Introduce very high tax benefits for married families with small children where mother is not working. Pair this with cuts in maternity leave benefits, might be needed to do these covertly to not increase uproar. Eg. cap the income paid out by social security, make it possible for small businesses to fire the employees who took the leave, in exchange for eg. making the paid leave period longer for the fired mothers, and restarting the paid period when another child is born during the leave. In short, the goal here is to make sure that get as many mothers out of employment as possible, so that they don’t have it lined up and waiting for them. When returning to work is not trivial as showing up at the end of the leave, you might as well have a second and third child, and only go back to work after you meet your fertility goals.

While we’re at it, high benefits and support to young married couples. Goal is to encourage people to marry early. This is the hardest part, not sure how to get good ROI here.

Covertly defund childcare subsidies for infants, and increase costs of private childcare by regulations. Freeze annual budget increases, regulate lower children-to-caretaker ratio to increase cost, increase credential requirements, compliance costs, reporting requirement etc. The idea is to make childcare by anyone other than mother rather silly and uneconomical choice for most people.
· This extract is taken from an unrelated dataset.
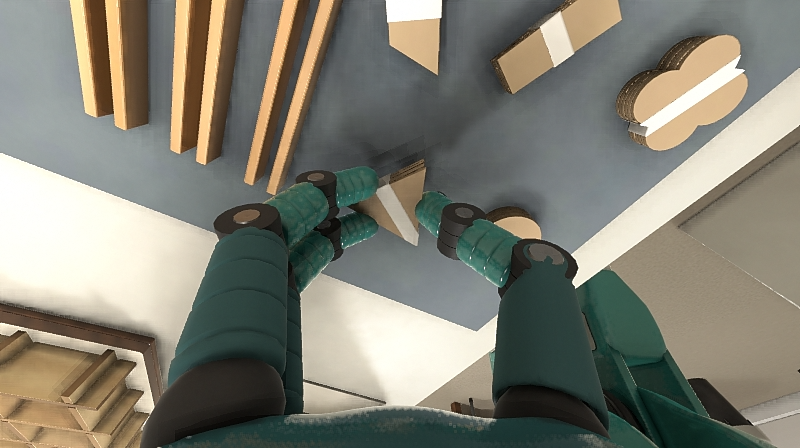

Overall, the guiding idea is to make people start having kids much earlier, and once they take the plunge, make having a second kid much smaller marginal cost/effort compared to returning to work ASAP. People should plan to first meet their fertility goals, before they start building their careers, because there is little to no support to having kids while you are having a career.

If you make motherhood and career as incompatible as possible don't you run the obvious risk of lots of women choosing careers over motherhood? You'd end up with lots of educated women disincentivized from having kids since once they do their career is over/paused until their kids are teenagers since they can't hire a nanny affordably. Low education women are more willing to do that, but the issue is that people tend to marry people of similar education and you'd have to give pretty massive subsidy to young couples for a low education man to be able to support multiple dependents comfortably.
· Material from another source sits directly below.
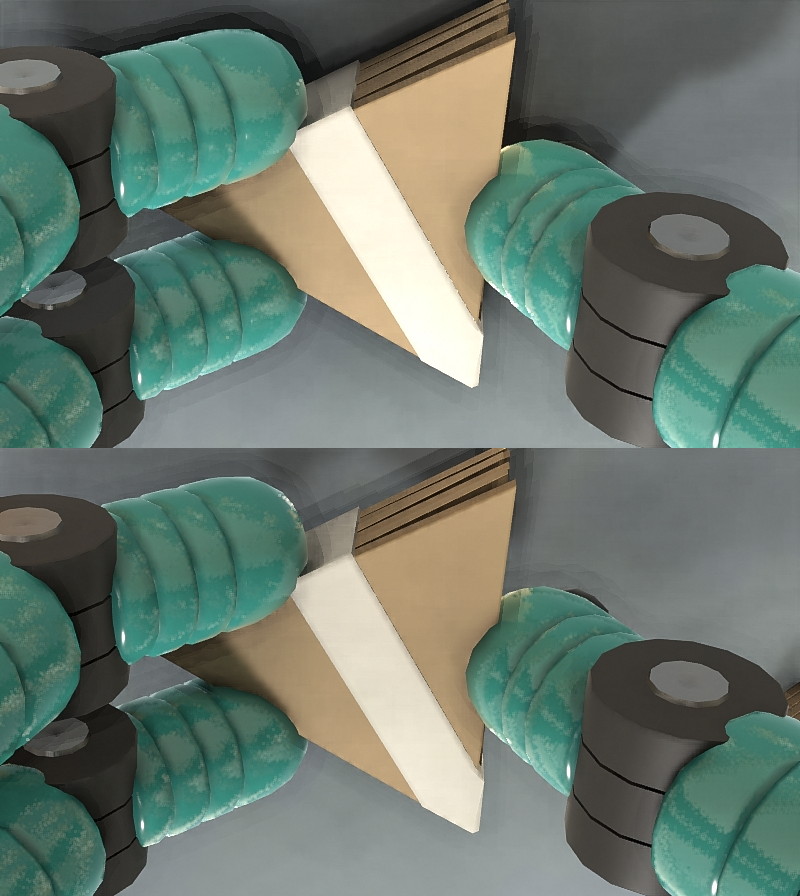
I'd be kind of worried about a society where all the high income/prestige careers are occupied by childless educated couples and low education married couples with multiple dependents where women can't divorce or else they're impoverished.

Yes, I do, but this is already a status quo. Fertility is already lowest in the top quartile of income distribution, only recovering among the very wealthiest. In fact, I think the current situation is worse: many women do not realize that they are facing this choice, and implicitly choose career over fertility, often realizing this very late. Women’s stated desired fertility is, on average, way higher than their actual realized fertility, and even if you chalk some of it up as social desirability bias, I believe that if given an explicit choice between fertility and career, enough will choose fertility to keep the TFR high.

That’s also why it is so crucial to slash higher education and promote early marriage: if you’re adult by 19 instead of 23, you might as well meet your fertility goals before you start your career. Have the 2-3 kids you want early, so that by the time you’re 26-27, the youngest is 4, and so is not such a huge energy and time drain. A bonus point is that it makes you more attractive for employers, because you won’t disappear for long maternity leave, as you already have that behind you. Most of higher education is worthless anyway, especially the degrees that most women are getting. This is also why tax benefits for married men with non-working wives are so important, to make delaying their own career more palatable for highly intelligent and capable women.

Point is, women will still be able to have careers in the model I propose, they will just start them 2-4 years later, after they meet their other important goals in life. Goal is to make the choice more explicit, rather than lying to them by pretending that they can put off having family and children for decades, and still have it all anyway.

That’s also why it is so crucial to slash higher education and promote early marriage: if you’re adult by 19 instead of 23, you might as well meet your fertility goals before you start your career.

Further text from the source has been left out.